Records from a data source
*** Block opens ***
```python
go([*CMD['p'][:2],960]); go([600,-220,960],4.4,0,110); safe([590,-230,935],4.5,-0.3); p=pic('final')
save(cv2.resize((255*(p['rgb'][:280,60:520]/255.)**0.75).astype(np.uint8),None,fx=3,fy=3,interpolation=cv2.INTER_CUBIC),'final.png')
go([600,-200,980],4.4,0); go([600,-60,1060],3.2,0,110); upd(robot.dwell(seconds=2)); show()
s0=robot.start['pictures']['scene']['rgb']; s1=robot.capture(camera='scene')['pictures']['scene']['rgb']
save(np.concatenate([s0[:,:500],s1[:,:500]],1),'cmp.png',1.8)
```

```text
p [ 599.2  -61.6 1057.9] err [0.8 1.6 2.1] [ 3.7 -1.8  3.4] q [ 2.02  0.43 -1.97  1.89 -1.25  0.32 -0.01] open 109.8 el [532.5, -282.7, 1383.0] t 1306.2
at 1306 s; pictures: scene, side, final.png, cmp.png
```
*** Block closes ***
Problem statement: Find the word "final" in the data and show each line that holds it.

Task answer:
go([*CMD['p'][:2],960]); go([600,-220,960],4.4,0,110); safe([590,-230,935],4.5,-0.3); p=pic('final')
save(cv2.resize((255*(p['rgb'][:280,60:520]/255.)**0.75).astype(np.uint8),None,fx=3,fy=3,interpolation=cv2.INTER_CUBIC),'final.png')
at 1306 s; pictures: scene, side, final.png, cmp.png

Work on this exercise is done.